Regia di Béla Tarr vedi scheda film
Un Bela Tarr degli inizi che si apre al colore, seppur livido e quasi impercettibile, e che, con taglio rigoroso e documentaristico che rifugge ogni ricostruzione d'atmosfera - segno costante e grandioso, personale ed ormai imprescindibile della sua ultima magnifica produzione – ci introduce nella vita complicata e a dr poco travagliata di un giovane di talento, ma perseguitato da una serie di eventi e circostanze che non gli permettono di specializzarsi e maturare un'esperienza nei confronti delle svariate attività in cui, in qualche modo, dimostra di sapersi distinguere, se non eccellere.
Neo padre di un infante avuto da una donna che non ama e che tuttavia lo costringe a versargli un risarcimento per alimenti che molti giudicano incongruo ed esagerato in rapporto alle sue attuali entrate, incalzato dalla attuale giovane e bella amante, cacciato dal lavoro di infermiere per un alterco mal gestito con un paziente folle e rissoso, il giovane si butta sulla musica, sul violino e sui complessi che si esibiscono nei bar e locali della città, incontrando difficoltà di ogni tipo a sbaragliargli la strada.

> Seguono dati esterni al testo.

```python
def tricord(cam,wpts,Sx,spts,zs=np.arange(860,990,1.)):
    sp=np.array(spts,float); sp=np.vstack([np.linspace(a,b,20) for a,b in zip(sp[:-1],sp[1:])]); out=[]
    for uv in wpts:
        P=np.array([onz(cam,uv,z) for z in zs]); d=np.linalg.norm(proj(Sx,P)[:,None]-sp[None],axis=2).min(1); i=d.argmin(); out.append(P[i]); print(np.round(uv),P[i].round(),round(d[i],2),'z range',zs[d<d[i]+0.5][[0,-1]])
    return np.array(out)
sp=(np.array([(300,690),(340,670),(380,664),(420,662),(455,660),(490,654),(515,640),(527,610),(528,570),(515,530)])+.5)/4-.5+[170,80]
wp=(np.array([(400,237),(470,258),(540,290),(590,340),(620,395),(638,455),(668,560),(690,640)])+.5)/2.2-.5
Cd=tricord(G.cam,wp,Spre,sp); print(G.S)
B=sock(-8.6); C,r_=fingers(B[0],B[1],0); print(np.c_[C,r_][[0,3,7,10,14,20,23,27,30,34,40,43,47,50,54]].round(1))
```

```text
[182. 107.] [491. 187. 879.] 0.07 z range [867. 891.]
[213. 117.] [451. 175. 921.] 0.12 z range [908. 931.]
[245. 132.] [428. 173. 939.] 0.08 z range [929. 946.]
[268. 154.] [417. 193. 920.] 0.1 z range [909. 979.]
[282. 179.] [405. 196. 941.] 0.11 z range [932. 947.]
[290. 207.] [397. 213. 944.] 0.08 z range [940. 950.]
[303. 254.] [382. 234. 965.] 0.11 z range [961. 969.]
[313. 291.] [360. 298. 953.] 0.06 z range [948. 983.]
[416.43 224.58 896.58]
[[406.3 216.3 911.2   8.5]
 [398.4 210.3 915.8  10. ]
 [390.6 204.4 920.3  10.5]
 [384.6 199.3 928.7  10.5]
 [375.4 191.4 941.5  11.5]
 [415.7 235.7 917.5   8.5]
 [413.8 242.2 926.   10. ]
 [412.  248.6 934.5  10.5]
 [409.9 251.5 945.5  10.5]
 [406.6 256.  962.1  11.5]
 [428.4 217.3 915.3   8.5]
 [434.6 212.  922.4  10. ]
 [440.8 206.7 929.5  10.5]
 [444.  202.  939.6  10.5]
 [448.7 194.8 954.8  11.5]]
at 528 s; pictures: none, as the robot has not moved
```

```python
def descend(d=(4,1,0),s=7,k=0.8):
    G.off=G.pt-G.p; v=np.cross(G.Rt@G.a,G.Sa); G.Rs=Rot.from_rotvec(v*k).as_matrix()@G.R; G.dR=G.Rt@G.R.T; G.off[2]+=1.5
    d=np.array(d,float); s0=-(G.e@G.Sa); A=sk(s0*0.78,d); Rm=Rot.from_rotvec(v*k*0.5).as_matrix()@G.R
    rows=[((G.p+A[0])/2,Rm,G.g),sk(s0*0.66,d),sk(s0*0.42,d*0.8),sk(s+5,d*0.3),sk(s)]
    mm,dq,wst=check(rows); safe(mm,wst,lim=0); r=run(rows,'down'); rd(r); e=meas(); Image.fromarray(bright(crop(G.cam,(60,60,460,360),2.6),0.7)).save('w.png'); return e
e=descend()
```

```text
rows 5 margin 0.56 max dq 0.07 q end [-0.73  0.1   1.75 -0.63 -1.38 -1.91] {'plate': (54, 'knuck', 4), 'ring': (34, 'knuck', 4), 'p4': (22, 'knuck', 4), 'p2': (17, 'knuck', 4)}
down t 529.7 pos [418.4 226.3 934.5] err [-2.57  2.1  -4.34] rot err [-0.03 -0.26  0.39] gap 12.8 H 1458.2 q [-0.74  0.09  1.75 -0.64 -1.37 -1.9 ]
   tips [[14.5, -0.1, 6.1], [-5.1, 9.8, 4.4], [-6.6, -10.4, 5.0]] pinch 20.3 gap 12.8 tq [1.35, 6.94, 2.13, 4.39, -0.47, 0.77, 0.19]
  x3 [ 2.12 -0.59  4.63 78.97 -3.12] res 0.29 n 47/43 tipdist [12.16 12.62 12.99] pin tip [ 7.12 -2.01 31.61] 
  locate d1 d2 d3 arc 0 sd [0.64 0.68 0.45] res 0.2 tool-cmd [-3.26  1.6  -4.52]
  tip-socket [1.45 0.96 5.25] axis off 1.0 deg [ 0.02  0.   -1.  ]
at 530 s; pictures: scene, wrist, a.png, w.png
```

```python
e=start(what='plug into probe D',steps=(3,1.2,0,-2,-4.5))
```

Tarr filma una vicenda quasi verghiana incentrata sul tentativo vano di un uomo di far valere e dimostrare al mondo le proprie innegabili doti e capacità, offuscate e rese vane da una certa arrendevolezza di fondo che lo fa cedere dinanzi a tentazioni o troppo facili abboccamenti del malizioso destino avverso.
Un film che si cinge della società vera circostante che attornia la vita di una cittadina ungherese tutta feste folkloristiche e balli con orchestre.
Ripensando alle tecniche suadenti e visivamente ammalianti dell'ultimo Tarr, questo Outsider ci lascia decisamente più freddi e deciamente meno partecipi dei film che verranno, ma costituisce una base a suo modo coerente di un percorso cinematografico che sfocerà presto in uno stile unico e difficilmente soggetto ad imitazioni od ispirazioni fraudolente.